Патрик не слушал меня, и мне пришлось пуститься на обман. Соседство с пороком не могло не сказаться на моих поступках. Я обречен, как и все, кто продолжает жить в этом доме.

Окончательное решение я принял в ту ночь, когда Патрик пытался задушить меня, повинуясь телепатическому сигналу бездушного куска плоти, ожившего в стенах его лаборатории.

Наутро мне не стоило никакого труда убедить Патрика в том, что я искренне желаю помогать ему. По странному стечению обстоятельств мозг тоже уговаривал его покинуть дом.

Патрик уехал 21 ноября.

Мне было поручено присматривать за мозгом. Вот уж и впрямь ирония судьбы. Назначить слугой человека, собиравшегося убить его! Но тогда он еще не умел читать мои мысли. С тех пор он приобрел такую власть надо мной, что я уже не смею предлагать свою помощь в этом плане.

Чтобы скрыть от мозга свои намерения, я прибегнул к одной очень простой уловке. В детстве у меня была плохая дикция, и мама велела мне выучить скороговорку, которая в конце-концов исправила мою речь. Теперь, как только зажигается лампочка, означающая пробуждение мозга, я начинаю мысленно повторять это четверостишие: «Во мгле без проблеска зари он бьется лбом о фонари и все твердит, неисправим, что призрак гонится за ним».

Пока я повторяю эту фразу, никакие другие мысли не приходят мне в голову. Следовательно, мозг не может ни в чем уличить меня.

Я подсоединил к лампочке звонок — на тот случай, если прогляжу световой сигнал и буду продолжать писать, когда мозг уже проснется.

Моя постоянная зубрежка явно не создает ему комфортных условий. На энцефалограмме то и дело появляются конгруэнтные дельта-кривые. Значит, мозг время от времени пытается прочитать мои мысли.

Из Лос-Анджелеса звонила Дженис — рассказала о своем разговоре с Патриком, попросила моего совета. Я не могу давать ей никаких инструкций. Не могу подвергать ее опасности, вовлекая в свои действия. Дженис никогда не находила общего языка с Патриком и теперь думает, что ее все бросили. Мне грустно. Нет, не грустно — тоскливо.

Вечером позвонил Патрик. Он хочет вернуться домой. Я убедил его в необходимости оставаться на месте. Если он приедет в Аризону, мои замыслы рухнут.

Справиться с мозгом — не такое простое дело, как я думал вначале. Однажды я уже обжегся, а ведь он еще не продемонстрировал всех своих возможностей.

У меня нет права на риск. Нужно ждать подходящего момента. И в то же время — исполнять обязанности покорного слуги. Кормить его, измерять температуру, читать энцефалограммы.

Выглядит он отвратительно. Сплошная бледно-серая масса, постепенно выползающая из своего стеклянного сосуда. Не удивлюсь, если у него вырастут глаза, уши и рот. Это настоящее чудовище.

5 декабря

Без всякого предупреждения приехала Дженис.

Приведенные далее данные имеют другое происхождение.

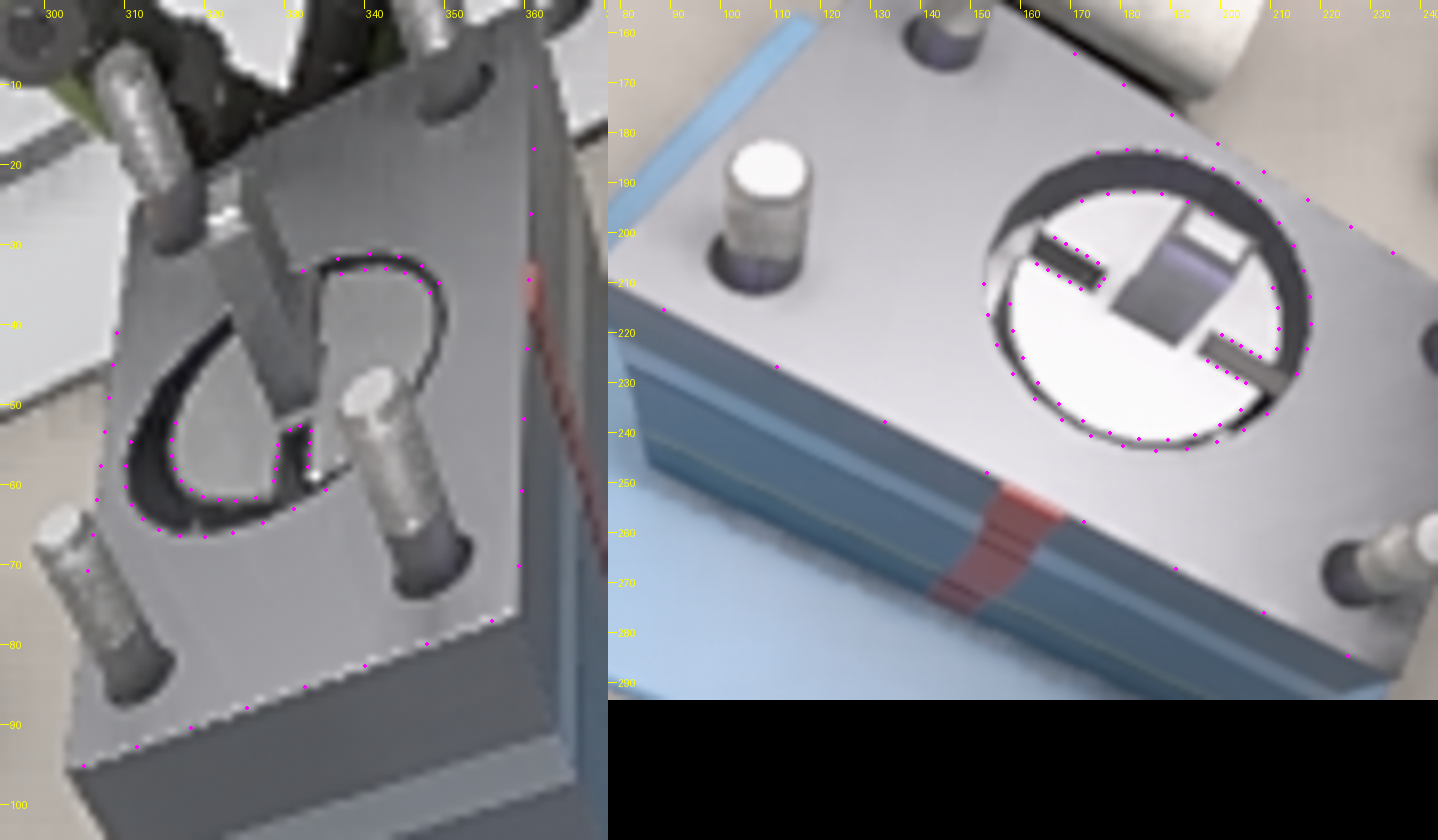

Видимо, у нее сдают нервы. Я сидел напротив нее в спальне, слушал ее жалобы на непонятное поведение Патрика, знал все ответы и не мог ничего сказать ей. Мозг может прочитать и ее мысли, поэтому я посоветовал ей забыть на некоторое время о Патрике. Предложил навестить мать.

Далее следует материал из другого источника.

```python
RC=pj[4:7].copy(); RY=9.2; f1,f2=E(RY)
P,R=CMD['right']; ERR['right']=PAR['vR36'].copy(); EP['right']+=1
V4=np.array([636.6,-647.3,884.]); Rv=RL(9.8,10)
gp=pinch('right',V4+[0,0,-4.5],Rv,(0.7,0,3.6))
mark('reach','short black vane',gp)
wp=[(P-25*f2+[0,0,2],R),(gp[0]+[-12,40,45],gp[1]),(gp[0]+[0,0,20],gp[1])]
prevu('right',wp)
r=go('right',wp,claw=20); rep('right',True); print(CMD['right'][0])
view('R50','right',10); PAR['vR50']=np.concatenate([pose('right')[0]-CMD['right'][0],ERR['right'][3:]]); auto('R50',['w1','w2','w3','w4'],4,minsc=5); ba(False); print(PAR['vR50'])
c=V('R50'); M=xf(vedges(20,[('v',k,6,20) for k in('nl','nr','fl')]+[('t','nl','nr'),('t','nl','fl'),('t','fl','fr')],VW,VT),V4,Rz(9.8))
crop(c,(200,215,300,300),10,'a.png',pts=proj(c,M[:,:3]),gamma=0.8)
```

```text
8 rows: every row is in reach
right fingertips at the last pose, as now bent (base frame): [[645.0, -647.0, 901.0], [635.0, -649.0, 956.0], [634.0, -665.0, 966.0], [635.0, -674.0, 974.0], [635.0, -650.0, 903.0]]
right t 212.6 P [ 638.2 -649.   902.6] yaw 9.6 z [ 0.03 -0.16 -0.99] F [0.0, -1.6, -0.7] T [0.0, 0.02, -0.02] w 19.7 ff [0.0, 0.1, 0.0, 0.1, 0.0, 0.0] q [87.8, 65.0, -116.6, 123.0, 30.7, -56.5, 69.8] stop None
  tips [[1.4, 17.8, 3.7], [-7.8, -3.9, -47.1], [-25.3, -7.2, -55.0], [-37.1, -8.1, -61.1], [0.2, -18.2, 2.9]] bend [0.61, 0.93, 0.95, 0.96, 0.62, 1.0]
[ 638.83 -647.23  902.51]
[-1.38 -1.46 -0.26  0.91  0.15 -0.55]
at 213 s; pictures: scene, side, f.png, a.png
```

Дженис решила вернуться в Лос-Анджелес; ей казалось, что она может понадобиться Патрику. На какой-то момент она даже убедила меня в том, что это будет самым правильным поступком, но я не высказал ей своих мыслей.

Она расстроилась — подумала, что я принял сторону Патрика. Но разве мог бы я бросить ее?

Она задавала мне множество вопросов, и мне приходилось отмалчиваться, изворачиваться, даже лгать. Я не мог допустить, чтобы она догадалась об истинном положении дел. Вскоре она уехала.

Меня утешает мысль о том, что когда-нибудь она меня поймет.